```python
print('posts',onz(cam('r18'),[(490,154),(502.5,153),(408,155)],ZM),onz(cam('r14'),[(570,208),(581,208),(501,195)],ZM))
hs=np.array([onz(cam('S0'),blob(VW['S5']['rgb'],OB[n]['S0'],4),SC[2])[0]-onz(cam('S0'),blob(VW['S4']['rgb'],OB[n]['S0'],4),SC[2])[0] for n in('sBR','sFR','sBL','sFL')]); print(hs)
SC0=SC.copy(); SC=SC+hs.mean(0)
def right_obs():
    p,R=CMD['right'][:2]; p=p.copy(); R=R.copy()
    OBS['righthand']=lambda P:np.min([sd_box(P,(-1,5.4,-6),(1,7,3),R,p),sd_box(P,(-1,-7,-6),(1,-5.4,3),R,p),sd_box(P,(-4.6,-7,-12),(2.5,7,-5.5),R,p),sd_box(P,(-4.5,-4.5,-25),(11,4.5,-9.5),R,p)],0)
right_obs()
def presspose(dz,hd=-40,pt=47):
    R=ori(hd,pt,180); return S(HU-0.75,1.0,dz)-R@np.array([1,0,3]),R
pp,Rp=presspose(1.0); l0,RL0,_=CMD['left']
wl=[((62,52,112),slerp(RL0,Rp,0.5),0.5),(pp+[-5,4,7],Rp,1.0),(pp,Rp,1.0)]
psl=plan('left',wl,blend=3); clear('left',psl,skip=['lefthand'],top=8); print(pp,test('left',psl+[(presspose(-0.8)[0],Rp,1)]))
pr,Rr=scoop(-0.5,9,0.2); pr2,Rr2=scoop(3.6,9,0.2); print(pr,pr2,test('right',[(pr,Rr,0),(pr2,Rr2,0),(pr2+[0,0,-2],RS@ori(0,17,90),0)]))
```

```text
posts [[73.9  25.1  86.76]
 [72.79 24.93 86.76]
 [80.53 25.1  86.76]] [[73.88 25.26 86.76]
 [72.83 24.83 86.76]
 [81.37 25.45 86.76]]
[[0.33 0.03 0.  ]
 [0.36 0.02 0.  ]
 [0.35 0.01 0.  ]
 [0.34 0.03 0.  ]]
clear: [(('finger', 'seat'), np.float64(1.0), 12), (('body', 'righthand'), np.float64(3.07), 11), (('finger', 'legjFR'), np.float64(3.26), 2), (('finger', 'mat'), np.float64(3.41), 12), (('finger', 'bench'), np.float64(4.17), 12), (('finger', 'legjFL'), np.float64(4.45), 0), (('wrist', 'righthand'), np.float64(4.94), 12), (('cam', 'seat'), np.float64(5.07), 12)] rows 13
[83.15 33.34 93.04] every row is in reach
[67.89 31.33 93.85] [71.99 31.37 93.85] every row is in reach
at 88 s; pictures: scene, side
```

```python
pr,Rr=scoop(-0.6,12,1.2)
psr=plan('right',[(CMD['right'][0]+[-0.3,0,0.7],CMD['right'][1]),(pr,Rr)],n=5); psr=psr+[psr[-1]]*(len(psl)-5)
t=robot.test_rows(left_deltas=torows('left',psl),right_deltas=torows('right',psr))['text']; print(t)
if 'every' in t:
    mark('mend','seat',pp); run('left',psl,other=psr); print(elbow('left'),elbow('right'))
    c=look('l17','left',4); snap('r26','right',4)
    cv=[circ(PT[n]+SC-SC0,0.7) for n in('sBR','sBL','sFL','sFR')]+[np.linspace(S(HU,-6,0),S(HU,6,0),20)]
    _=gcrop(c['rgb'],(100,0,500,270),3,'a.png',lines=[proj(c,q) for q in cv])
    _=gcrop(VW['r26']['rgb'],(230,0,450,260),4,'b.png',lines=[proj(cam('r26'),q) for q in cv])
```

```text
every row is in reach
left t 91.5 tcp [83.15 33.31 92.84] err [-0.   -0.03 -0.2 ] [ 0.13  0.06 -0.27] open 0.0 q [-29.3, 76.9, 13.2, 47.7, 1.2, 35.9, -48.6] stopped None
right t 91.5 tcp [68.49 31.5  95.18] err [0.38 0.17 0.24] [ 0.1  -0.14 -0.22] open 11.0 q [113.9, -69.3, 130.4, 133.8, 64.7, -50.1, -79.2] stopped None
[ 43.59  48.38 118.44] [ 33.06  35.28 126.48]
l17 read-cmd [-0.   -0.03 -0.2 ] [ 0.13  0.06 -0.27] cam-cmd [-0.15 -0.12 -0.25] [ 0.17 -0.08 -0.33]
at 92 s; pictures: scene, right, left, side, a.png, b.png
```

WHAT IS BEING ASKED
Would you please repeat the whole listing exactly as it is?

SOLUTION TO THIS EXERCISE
```python
print('posts',onz(cam('r18'),[(490,154),(502.5,153),(408,155)],ZM),onz(cam('r14'),[(570,208),(581,208),(501,195)],ZM))
hs=np.array([onz(cam('S0'),blob(VW['S5']['rgb'],OB[n]['S0'],4),SC[2])[0]-onz(cam('S0'),blob(VW['S4']['rgb'],OB[n]['S0'],4),SC[2])[0] for n in('sBR','sFR','sBL','sFL')]); print(hs)
SC0=SC.copy(); SC=SC+hs.mean(0)
def right_obs():
    p,R=CMD['right'][:2]; p=p.copy(); R=R.copy()
    OBS['righthand']=lambda P:np.min([sd_box(P,(-1,5.4,-6),(1,7,3),R,p),sd_box(P,(-1,-7,-6),(1,-5.4,3),R,p),sd_box(P,(-4.6,-7,-12),(2.5,7,-5.5),R,p),sd_box(P,(-4.5,-4.5,-25),(11,4.5,-9.5),R,p)],0)
right_obs()
def presspose(dz,hd=-40,pt=47):
    R=ori(hd,pt,180); return S(HU-0.75,1.0,dz)-R@np.array([1,0,3]),R
pp,Rp=presspose(1.0); l0,RL0,_=CMD['left']
wl=[((62,52,112),slerp(RL0,Rp,0.5),0.5),(pp+[-5,4,7],Rp,1.0),(pp,Rp,1.0)]
psl=plan('left',wl,blend=3); clear('left',psl,skip=['lefthand'],top=8); print(pp,test('left',psl+[(presspose(-0.8)[0],Rp,1)]))
pr,Rr=scoop(-0.5,9,0.2); pr2,Rr2=scoop(3.6,9,0.2); print(pr,pr2,test('right',[(pr,Rr,0),(pr2,Rr2,0),(pr2+[0,0,-2],RS@ori(0,17,90),0)]))
```

```text
posts [[73.9  25.1  86.76]
 [72.79 24.93 86.76]
 [80.53 25.1  86.76]] [[73.88 25.26 86.76]
 [72.83 24.83 86.76]
 [81.37 25.45 86.76]]
[[0.33 0.03 0.  ]
 [0.36 0.02 0.  ]
 [0.35 0.01 0.  ]
 [0.34 0.03 0.  ]]
clear: [(('finger', 'seat'), np.float64(1.0), 12), (('body', 'righthand'), np.float64(3.07), 11), (('finger', 'legjFR'), np.float64(3.26), 2), (('finger', 'mat'), np.float64(3.41), 12), (('finger', 'bench'), np.float64(4.17), 12), (('finger', 'legjFL'), np.float64(4.45), 0), (('wrist', 'righthand'), np.float64(4.94), 12), (('cam', 'seat'), np.float64(5.07), 12)] rows 13
[83.15 33.34 93.04] every row is in reach
[67.89 31.33 93.85] [71.99 31.37 93.85] every row is in reach
at 88 s; pictures: scene, side
```

```python
pr,Rr=scoop(-0.6,12,1.2)
psr=plan('right',[(CMD['right'][0]+[-0.3,0,0.7],CMD['right'][1]),(pr,Rr)],n=5); psr=psr+[psr[-1]]*(len(psl)-5)
t=robot.test_rows(left_deltas=torows('left',psl),right_deltas=torows('right',psr))['text']; print(t)
if 'every' in t:
    mark('mend','seat',pp); run('left',psl,other=psr); print(elbow('left'),elbow('right'))
    c=look('l17','left',4); snap('r26','right',4)
    cv=[circ(PT[n]+SC-SC0,0.7) for n in('sBR','sBL','sFL','sFR')]+[np.linspace(S(HU,-6,0),S(HU,6,0),20)]
    _=gcrop(c['rgb'],(100,0,500,270),3,'a.png',lines=[proj(c,q) for q in cv])
    _=gcrop(VW['r26']['rgb'],(230,0,450,260),4,'b.png',lines=[proj(cam('r26'),q) for q in cv])
```

```text
every row is in reach
left t 91.5 tcp [83.15 33.31 92.84] err [-0.   -0.03 -0.2 ] [ 0.13  0.06 -0.27] open 0.0 q [-29.3, 76.9, 13.2, 47.7, 1.2, 35.9, -48.6] stopped None
right t 91.5 tcp [68.49 31.5  95.18] err [0.38 0.17 0.24] [ 0.1  -0.14 -0.22] open 11.0 q [113.9, -69.3, 130.4, 133.8, 64.7, -50.1, -79.2] stopped None
[ 43.59  48.38 118.44] [ 33.06  35.28 126.48]
l17 read-cmd [-0.   -0.03 -0.2 ] [ 0.13  0.06 -0.27] cam-cmd [-0.15 -0.12 -0.25] [ 0.17 -0.08 -0.33]
at 92 s; pictures: scene, right, left, side, a.png, b.png
```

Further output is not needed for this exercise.